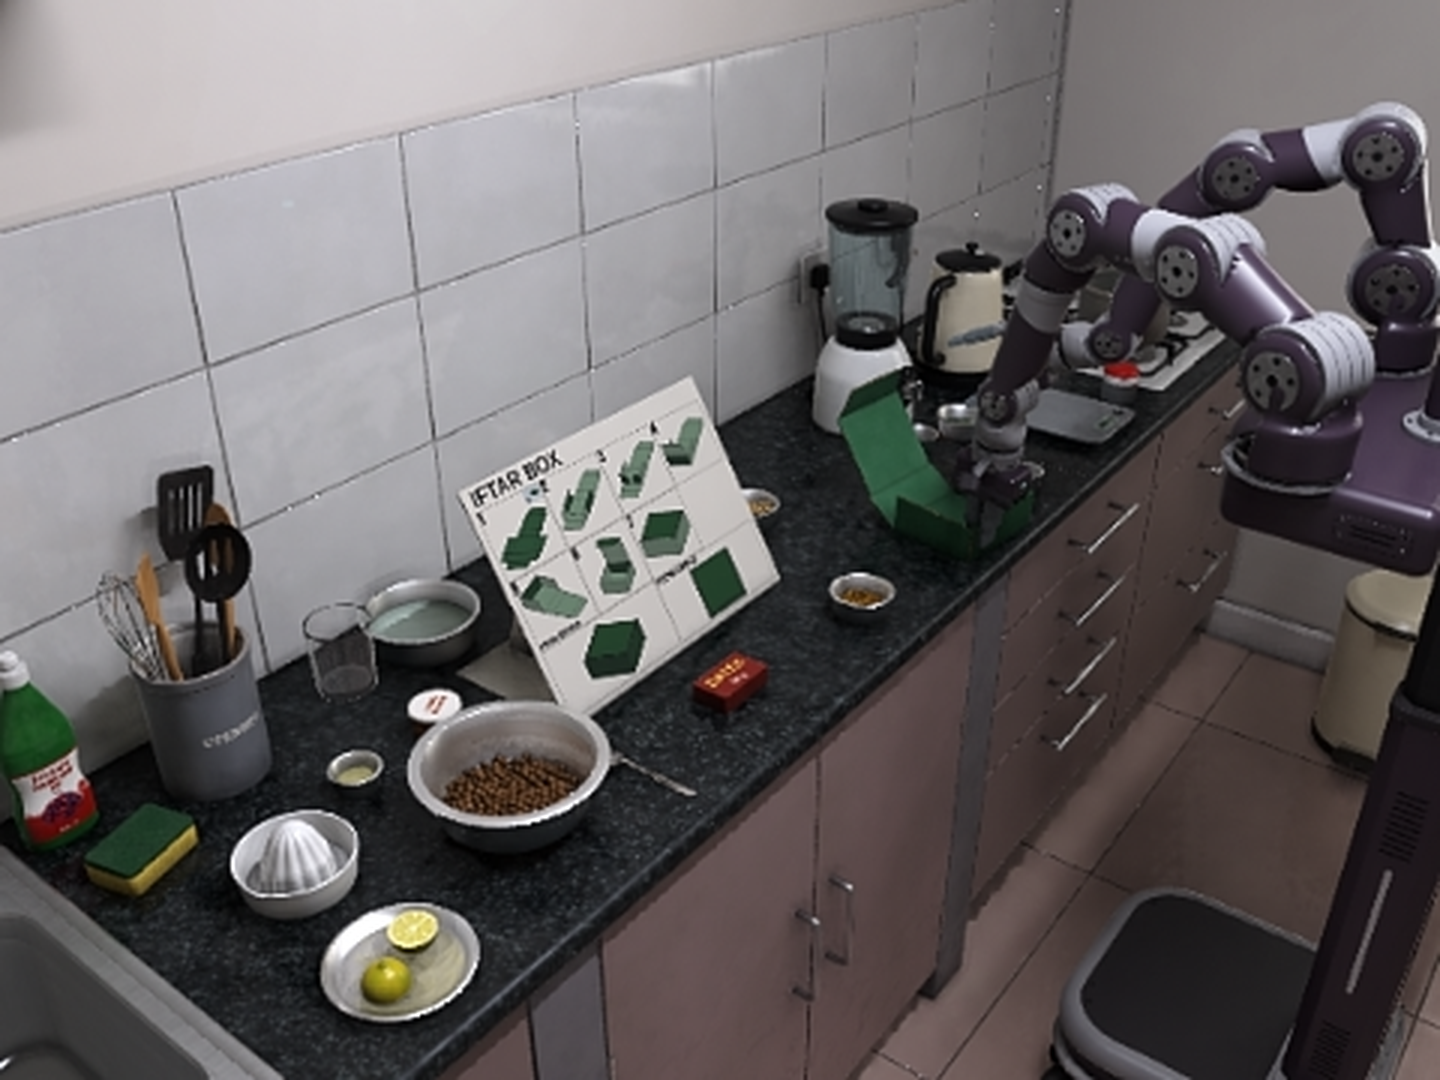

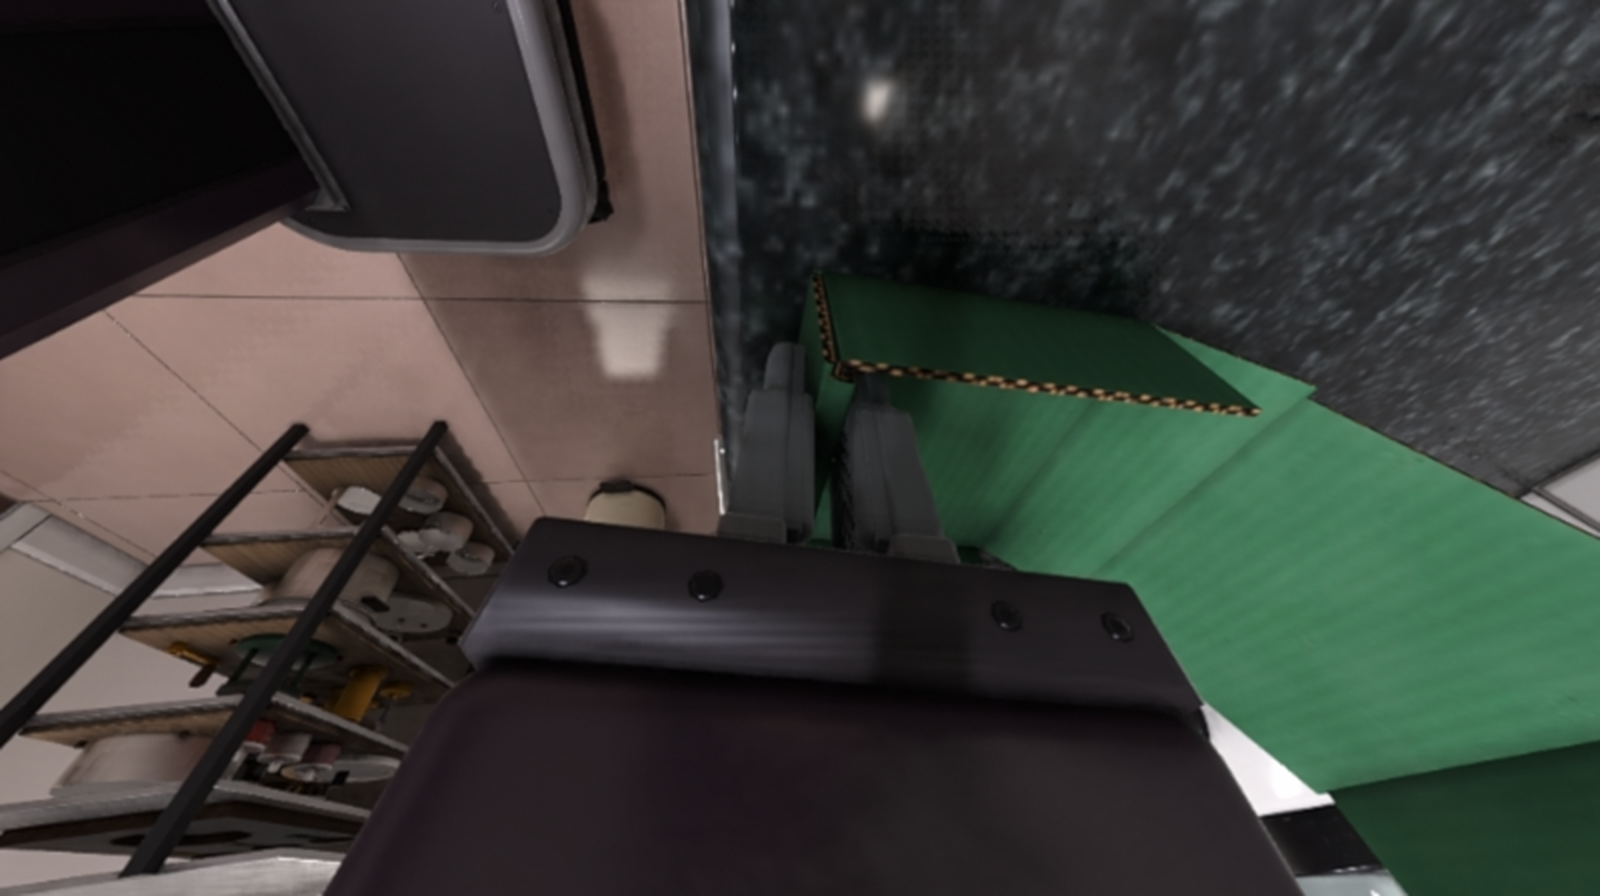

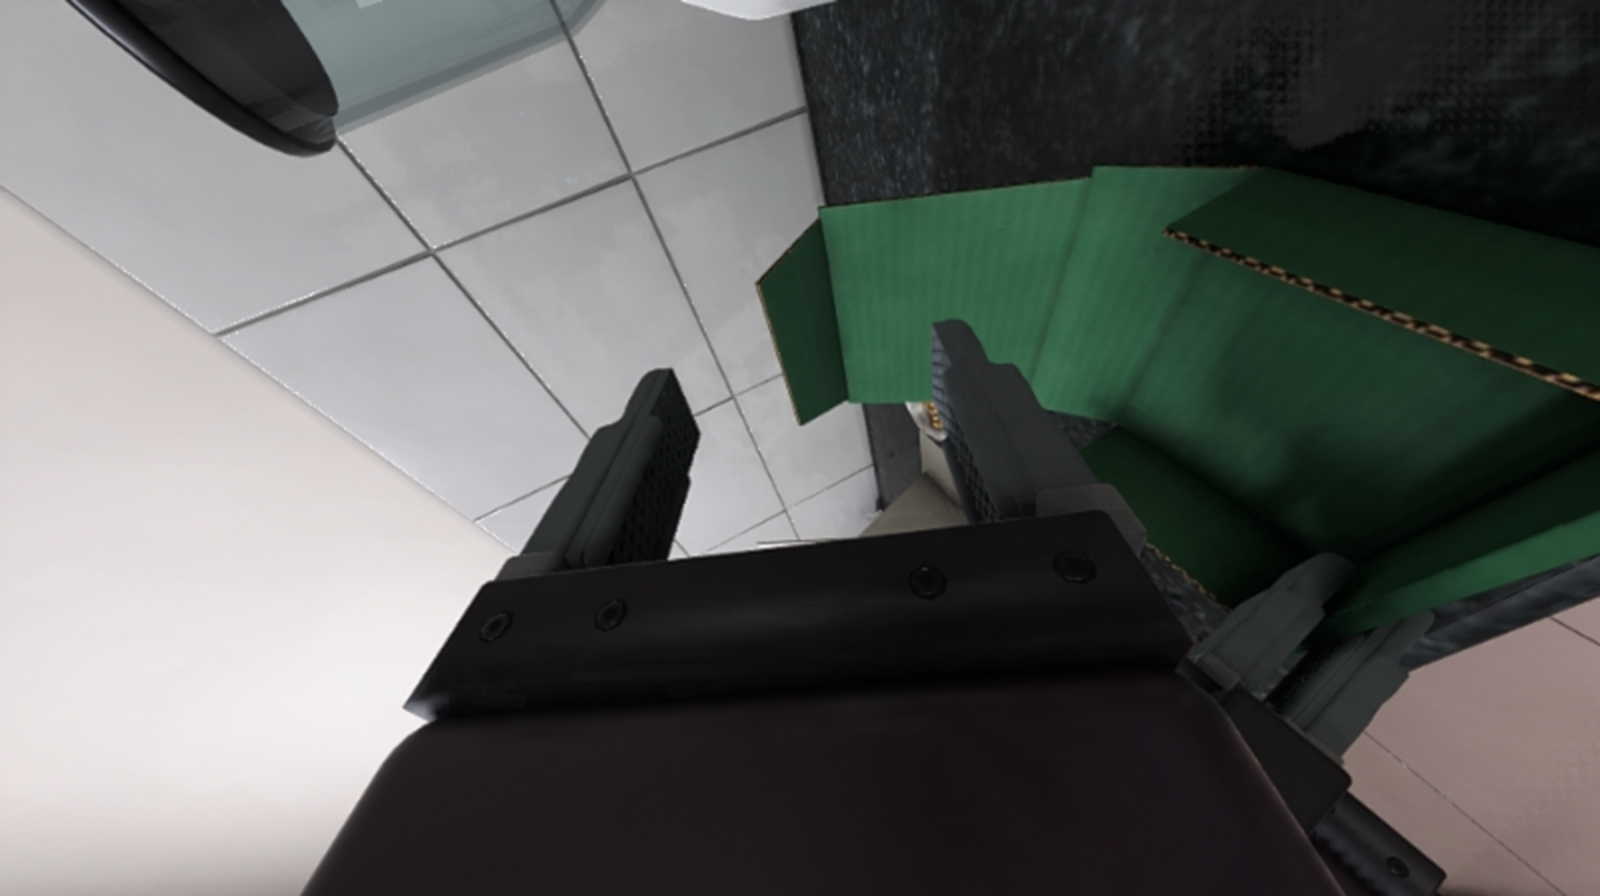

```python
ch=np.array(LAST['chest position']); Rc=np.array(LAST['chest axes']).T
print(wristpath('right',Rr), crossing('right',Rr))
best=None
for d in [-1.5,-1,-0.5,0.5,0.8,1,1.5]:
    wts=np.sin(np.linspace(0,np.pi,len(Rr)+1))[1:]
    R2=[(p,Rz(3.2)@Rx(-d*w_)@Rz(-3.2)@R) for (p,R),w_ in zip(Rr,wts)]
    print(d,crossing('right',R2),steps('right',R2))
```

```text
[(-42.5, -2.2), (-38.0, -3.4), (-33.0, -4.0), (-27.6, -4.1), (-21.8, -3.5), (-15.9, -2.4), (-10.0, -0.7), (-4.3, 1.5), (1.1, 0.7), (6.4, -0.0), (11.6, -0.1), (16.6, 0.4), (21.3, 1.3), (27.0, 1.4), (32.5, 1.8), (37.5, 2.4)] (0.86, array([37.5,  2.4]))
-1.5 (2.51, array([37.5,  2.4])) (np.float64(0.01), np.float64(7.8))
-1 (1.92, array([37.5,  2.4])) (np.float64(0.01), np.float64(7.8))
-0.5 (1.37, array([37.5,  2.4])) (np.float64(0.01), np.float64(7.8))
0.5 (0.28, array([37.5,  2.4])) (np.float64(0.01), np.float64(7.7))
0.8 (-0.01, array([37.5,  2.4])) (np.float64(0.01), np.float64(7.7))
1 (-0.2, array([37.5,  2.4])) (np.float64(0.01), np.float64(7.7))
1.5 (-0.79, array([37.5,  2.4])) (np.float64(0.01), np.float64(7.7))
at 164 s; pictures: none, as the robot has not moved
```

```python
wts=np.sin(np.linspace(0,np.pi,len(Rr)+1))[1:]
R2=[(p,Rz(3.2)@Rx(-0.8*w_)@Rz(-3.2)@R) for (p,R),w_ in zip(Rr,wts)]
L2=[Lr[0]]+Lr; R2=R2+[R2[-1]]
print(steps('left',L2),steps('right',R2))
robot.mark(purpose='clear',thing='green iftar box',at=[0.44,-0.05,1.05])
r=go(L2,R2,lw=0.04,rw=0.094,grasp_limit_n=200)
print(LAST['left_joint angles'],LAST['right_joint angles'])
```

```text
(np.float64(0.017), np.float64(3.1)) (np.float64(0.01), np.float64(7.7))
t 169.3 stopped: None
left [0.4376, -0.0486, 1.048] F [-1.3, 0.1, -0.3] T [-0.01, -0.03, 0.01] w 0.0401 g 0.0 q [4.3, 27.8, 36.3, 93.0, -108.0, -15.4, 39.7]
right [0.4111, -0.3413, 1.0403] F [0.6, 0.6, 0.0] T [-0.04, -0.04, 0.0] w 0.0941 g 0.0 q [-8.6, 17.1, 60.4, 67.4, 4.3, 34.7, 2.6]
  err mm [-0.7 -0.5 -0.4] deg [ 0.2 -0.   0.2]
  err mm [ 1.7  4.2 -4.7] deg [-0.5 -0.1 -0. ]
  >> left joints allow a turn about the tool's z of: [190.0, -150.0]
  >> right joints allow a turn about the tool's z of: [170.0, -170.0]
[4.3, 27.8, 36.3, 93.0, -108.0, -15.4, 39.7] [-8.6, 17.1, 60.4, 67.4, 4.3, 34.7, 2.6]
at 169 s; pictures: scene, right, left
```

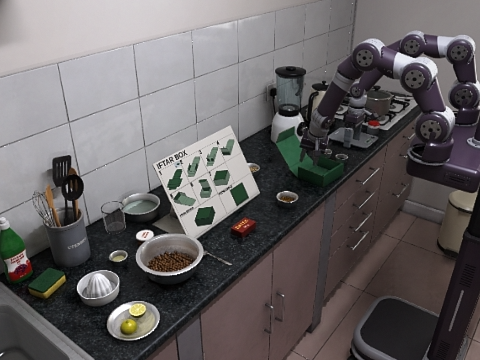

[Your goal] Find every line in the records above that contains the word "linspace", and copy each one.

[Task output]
    wts=np.sin(np.linspace(0,np.pi,len(Rr)+1))[1:]
wts=np.sin(np.linspace(0,np.pi,len(Rr)+1))[1:]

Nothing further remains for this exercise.